## Line Chart: CIFAR-10 Test Accuracy vs. Number of Classes
### Overview
The image is a line chart comparing the test accuracy of two models, FedProto and FedMRL, across different numbers of classes. The x-axis represents the number of classes, ranging from 2 to 10. The y-axis represents the test accuracy, ranging from 40 to 100.
### Components/Axes
* **Title:** CIFAR-10
* **X-axis Title:** Number of Classes
* **X-axis Markers:** 2, 4, 6, 8, 10
* **Y-axis Title:** Test Accuracy
* **Y-axis Markers:** 40, 60, 80
* **Legend:** Located in the center-left of the chart.
* **FedProto:** Represented by a dashed light green line with circle markers.
* **FedMRL:** Represented by a solid light purple line with star markers.
### Detailed Analysis
* **FedProto:** The dashed light green line represents the performance of the FedProto model.
* At 2 classes, the test accuracy is approximately 94%.
* At 4 classes, the test accuracy is approximately 72%.
* At 6 classes, the test accuracy is approximately 62%.
* At 8 classes, the test accuracy is approximately 54%.
* At 10 classes, the test accuracy is approximately 40%.
* **Trend:** The test accuracy of FedProto decreases as the number of classes increases.
* **FedMRL:** The solid light purple line represents the performance of the FedMRL model.
* At 2 classes, the test accuracy is approximately 94%.
* At 4 classes, the test accuracy is approximately 86%.
* At 6 classes, the test accuracy is approximately 80%.
* At 8 classes, the test accuracy is approximately 76%.
* At 10 classes, the test accuracy is approximately 63%.
* **Trend:** The test accuracy of FedMRL also decreases as the number of classes increases, but at a slower rate than FedProto.
### Key Observations
* Both models exhibit decreasing test accuracy as the number of classes increases.

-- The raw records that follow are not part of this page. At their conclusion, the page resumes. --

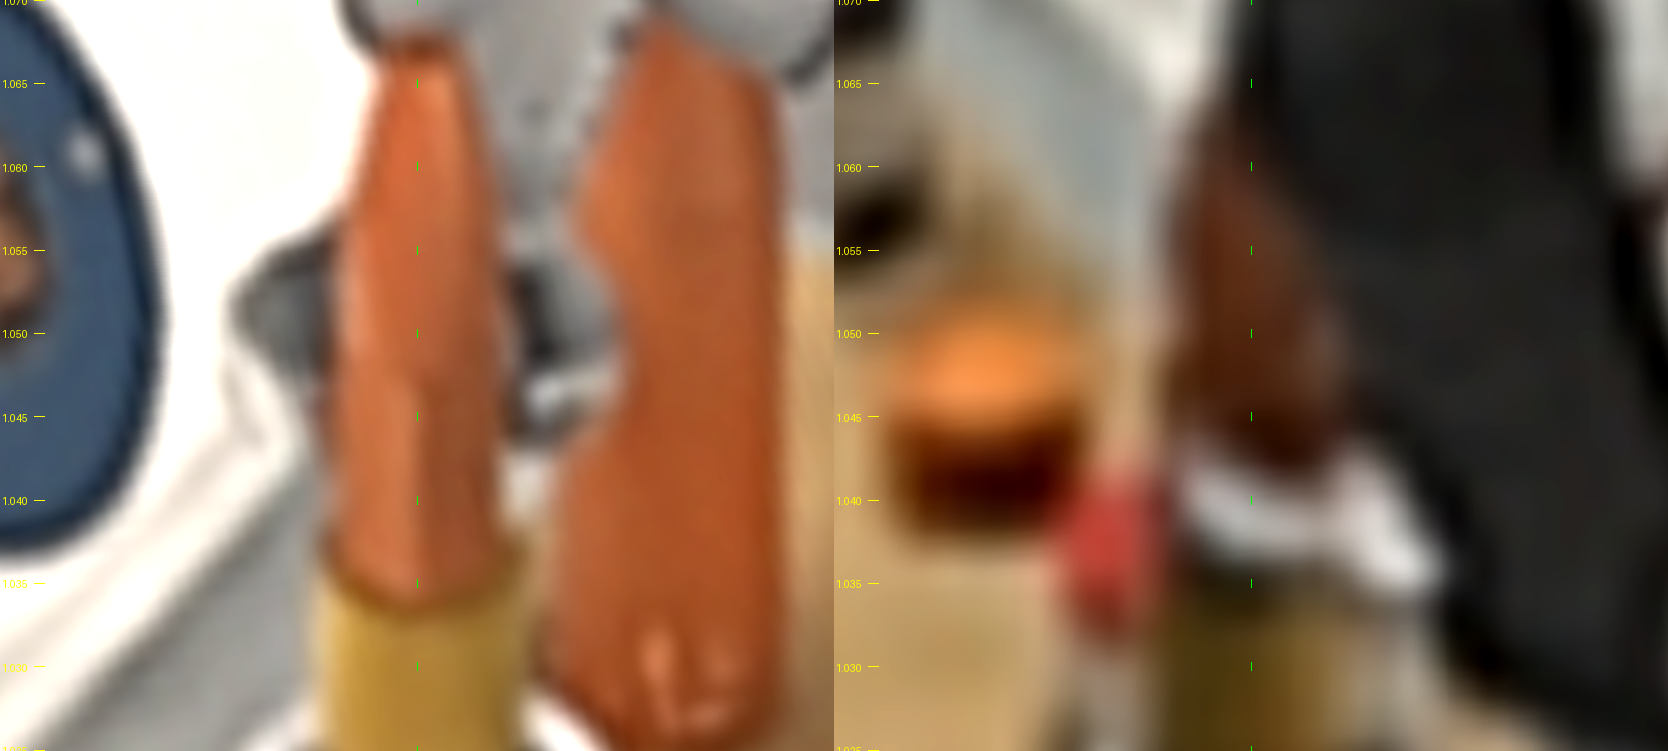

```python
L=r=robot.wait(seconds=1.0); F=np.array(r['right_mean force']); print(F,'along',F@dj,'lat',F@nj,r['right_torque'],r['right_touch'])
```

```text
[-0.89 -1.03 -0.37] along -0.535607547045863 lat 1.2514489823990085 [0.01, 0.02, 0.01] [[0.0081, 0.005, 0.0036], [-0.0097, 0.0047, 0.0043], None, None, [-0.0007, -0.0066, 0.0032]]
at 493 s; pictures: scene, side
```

* FedMRL consistently outperforms FedProto across all tested numbers of classes.
* The performance gap between FedMRL and FedProto widens as the number of classes increases.
### Interpretation
The chart demonstrates that both FedProto and FedMRL models experience a decline in test accuracy when faced with a larger number of classes in the CIFAR-10 dataset. However, FedMRL maintains a higher level of accuracy compared to FedProto, suggesting it is more robust to the challenge of increasing class complexity. The widening performance gap indicates that FedMRL's advantage becomes more pronounced as the classification task becomes more difficult. This could be due to FedMRL's architecture or training methodology being better suited for handling a larger number of distinct classes.